Rufus apareció detrás de su hermano.
—Gracias —dijo en voz baja.
—Espero que ahora nos crea —dijo Fiske.
—Sí, pero no voy a aceptar su ayuda.
—Rufus…
—Hasta hoy, todos los que han intentado ayudarme han muerto. Menos Josh, y hace un momento nos hemos salvado por los pelos. No quiero más cargos de conciencia. Ustedes dos métanse en el avión que decían y desaparezcan ya de una vez.
—No puedo hacerlo. Era mi hermano.
—Haga lo que le dé la gana pero sin mí. —Se acercó a la ventana y observó como el jeep salía disparado en dirección norte. Hizo un gesto a Josh—: ¡Andando! A saber cuándo puede cogerles la venada de volver.

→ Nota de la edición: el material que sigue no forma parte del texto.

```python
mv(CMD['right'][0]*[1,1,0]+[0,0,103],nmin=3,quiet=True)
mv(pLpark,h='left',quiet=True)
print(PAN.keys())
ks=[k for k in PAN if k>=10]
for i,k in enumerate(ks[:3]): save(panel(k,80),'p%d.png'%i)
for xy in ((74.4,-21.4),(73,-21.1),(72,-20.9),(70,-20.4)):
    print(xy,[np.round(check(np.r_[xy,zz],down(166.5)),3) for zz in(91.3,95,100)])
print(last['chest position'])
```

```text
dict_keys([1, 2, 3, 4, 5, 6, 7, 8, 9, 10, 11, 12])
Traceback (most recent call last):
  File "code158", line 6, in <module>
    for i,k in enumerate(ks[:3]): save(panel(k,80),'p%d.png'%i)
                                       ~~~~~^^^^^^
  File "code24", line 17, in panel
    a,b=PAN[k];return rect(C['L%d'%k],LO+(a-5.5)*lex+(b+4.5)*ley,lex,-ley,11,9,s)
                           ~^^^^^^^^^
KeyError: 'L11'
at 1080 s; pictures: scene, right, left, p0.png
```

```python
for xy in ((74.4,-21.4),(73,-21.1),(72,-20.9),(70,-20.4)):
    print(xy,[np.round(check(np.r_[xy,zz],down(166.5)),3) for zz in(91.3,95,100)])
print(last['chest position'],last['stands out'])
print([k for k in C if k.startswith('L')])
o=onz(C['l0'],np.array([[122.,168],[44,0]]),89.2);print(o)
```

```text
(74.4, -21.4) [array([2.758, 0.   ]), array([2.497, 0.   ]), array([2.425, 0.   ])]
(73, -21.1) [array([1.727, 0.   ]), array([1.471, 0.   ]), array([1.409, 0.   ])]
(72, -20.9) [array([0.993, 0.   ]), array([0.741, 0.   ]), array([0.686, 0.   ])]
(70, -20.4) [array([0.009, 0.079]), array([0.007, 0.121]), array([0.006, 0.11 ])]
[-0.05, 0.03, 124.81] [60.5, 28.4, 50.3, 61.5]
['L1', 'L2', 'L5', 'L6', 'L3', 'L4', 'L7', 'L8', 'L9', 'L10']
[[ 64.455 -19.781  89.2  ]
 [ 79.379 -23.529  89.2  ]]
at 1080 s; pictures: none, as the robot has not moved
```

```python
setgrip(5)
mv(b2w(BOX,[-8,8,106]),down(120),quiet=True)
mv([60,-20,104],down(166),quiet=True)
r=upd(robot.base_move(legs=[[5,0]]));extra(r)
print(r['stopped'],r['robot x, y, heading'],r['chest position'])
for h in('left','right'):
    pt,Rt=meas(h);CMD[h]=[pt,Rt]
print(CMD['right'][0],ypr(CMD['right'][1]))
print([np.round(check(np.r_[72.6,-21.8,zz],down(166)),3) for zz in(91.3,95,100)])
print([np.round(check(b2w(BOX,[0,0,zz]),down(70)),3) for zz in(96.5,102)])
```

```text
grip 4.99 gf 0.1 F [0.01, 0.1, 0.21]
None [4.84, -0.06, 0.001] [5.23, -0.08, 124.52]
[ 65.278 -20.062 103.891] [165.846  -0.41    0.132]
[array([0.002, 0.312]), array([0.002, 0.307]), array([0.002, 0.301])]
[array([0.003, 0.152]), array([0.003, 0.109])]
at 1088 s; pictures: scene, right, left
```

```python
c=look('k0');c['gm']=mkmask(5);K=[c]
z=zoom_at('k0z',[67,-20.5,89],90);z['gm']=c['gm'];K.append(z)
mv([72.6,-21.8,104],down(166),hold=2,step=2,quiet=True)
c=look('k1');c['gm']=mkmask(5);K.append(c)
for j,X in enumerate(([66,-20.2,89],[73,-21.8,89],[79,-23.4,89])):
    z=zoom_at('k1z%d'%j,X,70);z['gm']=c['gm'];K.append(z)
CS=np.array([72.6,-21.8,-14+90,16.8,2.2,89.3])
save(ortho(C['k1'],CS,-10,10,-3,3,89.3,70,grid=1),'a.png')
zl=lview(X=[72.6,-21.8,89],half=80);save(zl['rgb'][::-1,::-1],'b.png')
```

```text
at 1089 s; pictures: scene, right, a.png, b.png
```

Se disponían a marcharse cuando Fiske cogió algo del bolsillo y se lo entregó a Rufus.
—Ahí tiene mi tarjeta. En ella encontrará el teléfono de mi despacho y de mi casa. Reflexione sobre lo que hace, Rufus. Solo no llegará a ninguna parte. Cuando se dé cuenta de ello, llámeme.
Quedó sorprendido al ver que Sara le cogía la tarjeta y escribía algo detrás. Se la pasó luego a Rufus.
—Le dejo los teléfonos de mi casa y mi coche. Llámeme a uno u otro, de día o de noche.
Aquella inmensa mano se acercó lentamente y cogió la tarjeta. Rufus se la metió en el bolsillo de la camisa. Un minuto después Sara y Fiske se encontraron solos. Se miraron de nuevo, agotados. Transcurrió un minuto antes de que Fiske rompiera el silencio.
—Tengo que admitir que hemos estado en un tris de tener que despedirnos de todo.
—No quiero tener que volver a hacerlo nunca más, John.
Sara fue tambaleándose hacia el lavabo.
—¿Adónde va?
Ella no se molestó ni en volver la cabeza.
—Al baño. A menos que quiera que vomite aquí mismo.